In ottobre, secondo le stime preliminari dell’Istat, l’indice dei prezzi al consumo è rimasto completamente fermo sullo stesso livello del mese precedente. L’inflazione nulla su base congiunturale non ha tuttavia impedito al tasso tendenziale di risalire allo 0,9% dal precedente 0,7%, grazie al confronto col mese di ottobre 2023 nel quale invece i prezzi si erano ridotti dello 0,2%. È il mancato ripetersi di quella piccola riduzione congiunturale che ha portato al piccolo rialzo del tendenziale nel mese appena concluso. Ma siamo sempre a meno della metà del tasso obiettivo della Bce, fissato nel 2%, e con un livello dei prezzi ormai stabile da un paio d’anni.
L’inflazione nulla deriva in ogni caso da capitoli di spesa con prezzi in diminuzione che hanno tuttavia compensato i capitoli di spesa con prezzi in rialzo mentre altri sono rimasti stabili. Fanno parte del primo gruppo i beni energetici, che hanno visto nel mese una riduzione dello 0,4%, e i servizi che hanno visto una riduzione identica. Il tendenziale degli energetici si è in conseguenza ridotto dal -8,7% al -9,1%, mentre il tendenziale dei servizi dal 2,8% al 2,6%. Poiché i servizi pesano per il 43% nel paniere dei consumi e gli energetici per il 10%, questo significa che più di metà del paniere ha registrato prezzi complessivamente in riduzione.
Sul fronte dei capitoli con prezzi stabili abbiamo invece l’insieme dei beni diversi dagli energetici e dagli alimentari, i quali pesano per il 24% del paniere dei consumi.
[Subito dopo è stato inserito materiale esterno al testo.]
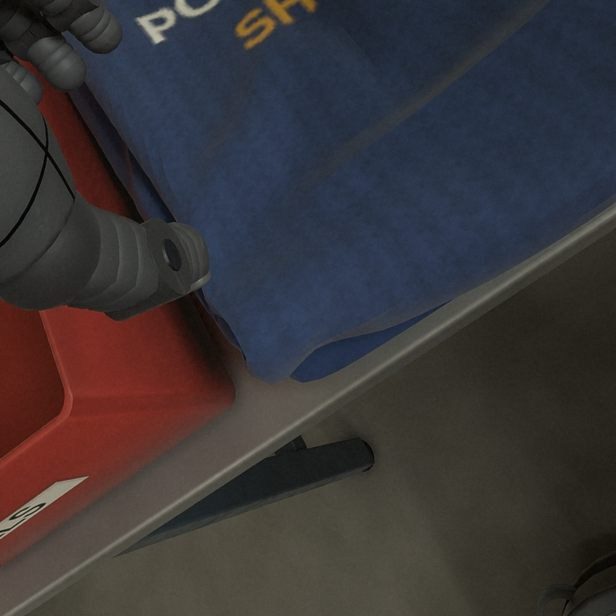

Rispetto a un tasso congiunturale nullo l’incremento rispetto a dodici mesi prima è risultato solo dello 0,2%. Restano a questo punto solo i beni alimentari, gli unici ad avere registrato una crescita di rilievo: +1,2% nel mese, dovuta a un +0,6% per gli alimentari lavorati e a un +2,7% per i non lavorati. Questa crescita congiunturale, raffrontata alla lieve diminuzione dello stesso mese dello scorso anno, ha portato il tendenziale al +2,4% dal precedente +1,1%.
In ottobre l’inflazione di fondo, che esclude gli energetici e gli alimentari freschi, è rimasta stabile all’1,8%, mentre quella relativa ai prodotti ad alta frequenza d’acquisto è salita, a causa del comparto alimentare, dallo 0,5% all’1,0%. L’inflazione acquisita per il 2024, il valore medio annuo che si avrebbe con prezzi stabili da qui alla fine dell’anno, è pari all 1,0% per l’indice generale e al 2,0% per la componente di fondo.
La stabilità dei prezzi e la sostanziale assenza del fenomeno inflattivo che interessa l’Italia non si estende tuttavia in maniera equivalente all’insieme dei Paesi che compongono l’area dell’euro. La stima per l’intera area è infatti di una crescita congiunturale dello 0,3% che, confrontata con prezzi invece stabili nello stesso mese dello scorso anno, farebbe risalire il tendenziale al 2% dal precedente 1,7%. Anche in questo caso il comparto più dinamico è quello degli alimentari lavorati, con una crescita congiunturale del 2,1%, seguiti dagli altri beni industriali con lo 0,7% (da noi invece com prezzi stabili), e dagli energetici con lo 0,4% (da noi in riduzione). Completamente fermi i prezzi dei servizi (da noi in riduzione), che tuttavia mantengono un tendenziale ancora al +3,9%. L’inflazione di fondo è al 2,7%.
Tra i Paesi dell’Unione grandi e medi si collocano assieme all’Italia sotto il 2% desiderato dalla Bce la Francia con l’1,5% e l’Austria e la Spagna, entrambe con l’1,8%. Sopra il 2% troviamo la Germania col 2,4%, in crescita rispetto al precedente 1,8%, il Portogallo col 2,6%, l’Olanda col 3,3% e il Belgio con un elevato 4,7%. Quasi cinque punti percentuali separano pertanto questo valore, che è il massimo nell’euro area, dal valore minimo, che è il tendenziale nullo della Slovenia.
Come si può pensare di utilizzare la politica monetaria della Bce, necessariamente uniforme, per controllare l’inflazione in presenza di tassi d’inflazione così differenziati?